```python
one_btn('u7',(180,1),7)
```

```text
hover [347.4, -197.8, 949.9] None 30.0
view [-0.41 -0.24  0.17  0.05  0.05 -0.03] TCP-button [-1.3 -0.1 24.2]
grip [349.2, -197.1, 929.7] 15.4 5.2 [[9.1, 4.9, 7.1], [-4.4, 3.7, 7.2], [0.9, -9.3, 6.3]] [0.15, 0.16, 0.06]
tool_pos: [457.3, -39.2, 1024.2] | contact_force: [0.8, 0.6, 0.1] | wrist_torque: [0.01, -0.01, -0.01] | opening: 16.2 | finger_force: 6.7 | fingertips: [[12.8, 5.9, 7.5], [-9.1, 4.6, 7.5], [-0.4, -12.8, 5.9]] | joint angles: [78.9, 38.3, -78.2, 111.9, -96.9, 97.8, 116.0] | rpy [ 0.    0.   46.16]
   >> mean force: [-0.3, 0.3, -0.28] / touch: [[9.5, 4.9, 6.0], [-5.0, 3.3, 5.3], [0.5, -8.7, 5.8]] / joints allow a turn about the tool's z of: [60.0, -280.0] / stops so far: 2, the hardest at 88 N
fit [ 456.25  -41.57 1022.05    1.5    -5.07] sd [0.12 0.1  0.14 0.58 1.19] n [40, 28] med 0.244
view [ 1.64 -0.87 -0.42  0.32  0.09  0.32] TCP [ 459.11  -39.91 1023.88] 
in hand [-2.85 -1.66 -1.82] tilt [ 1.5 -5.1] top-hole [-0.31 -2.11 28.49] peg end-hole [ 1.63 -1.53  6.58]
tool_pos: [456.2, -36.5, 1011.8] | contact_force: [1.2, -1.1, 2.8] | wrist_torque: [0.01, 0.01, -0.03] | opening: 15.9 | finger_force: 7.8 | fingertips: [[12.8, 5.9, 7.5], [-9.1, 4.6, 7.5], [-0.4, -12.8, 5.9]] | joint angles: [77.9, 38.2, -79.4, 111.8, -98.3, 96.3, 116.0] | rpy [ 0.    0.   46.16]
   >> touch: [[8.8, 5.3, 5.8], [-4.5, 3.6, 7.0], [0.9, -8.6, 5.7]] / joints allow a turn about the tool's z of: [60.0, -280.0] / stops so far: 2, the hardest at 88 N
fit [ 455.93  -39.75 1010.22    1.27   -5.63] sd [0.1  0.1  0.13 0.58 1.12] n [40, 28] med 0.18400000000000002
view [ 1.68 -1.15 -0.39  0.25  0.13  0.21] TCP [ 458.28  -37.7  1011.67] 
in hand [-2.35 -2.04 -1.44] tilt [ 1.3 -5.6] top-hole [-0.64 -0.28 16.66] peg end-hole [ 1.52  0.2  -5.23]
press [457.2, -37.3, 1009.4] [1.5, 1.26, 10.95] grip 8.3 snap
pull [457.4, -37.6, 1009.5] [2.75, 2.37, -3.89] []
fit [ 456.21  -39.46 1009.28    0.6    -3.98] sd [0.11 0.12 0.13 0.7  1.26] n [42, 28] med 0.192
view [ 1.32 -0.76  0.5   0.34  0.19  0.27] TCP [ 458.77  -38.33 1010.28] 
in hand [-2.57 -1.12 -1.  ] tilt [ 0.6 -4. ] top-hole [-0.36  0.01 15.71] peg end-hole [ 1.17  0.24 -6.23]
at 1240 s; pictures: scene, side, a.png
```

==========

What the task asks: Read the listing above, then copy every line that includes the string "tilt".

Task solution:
in hand [-2.85 -1.66 -1.82] tilt [ 1.5 -5.1] top-hole [-0.31 -2.11 28.49] peg end-hole [ 1.63 -1.53  6.58]
in hand [-2.35 -2.04 -1.44] tilt [ 1.3 -5.6] top-hole [-0.64 -0.28 16.66] peg end-hole [ 1.52  0.2  -5.23]
in hand [-2.57 -1.12 -1.  ] tilt [ 0.6 -4. ] top-hole [-0.36  0.01 15.71] peg end-hole [ 1.17  0.24 -6.23]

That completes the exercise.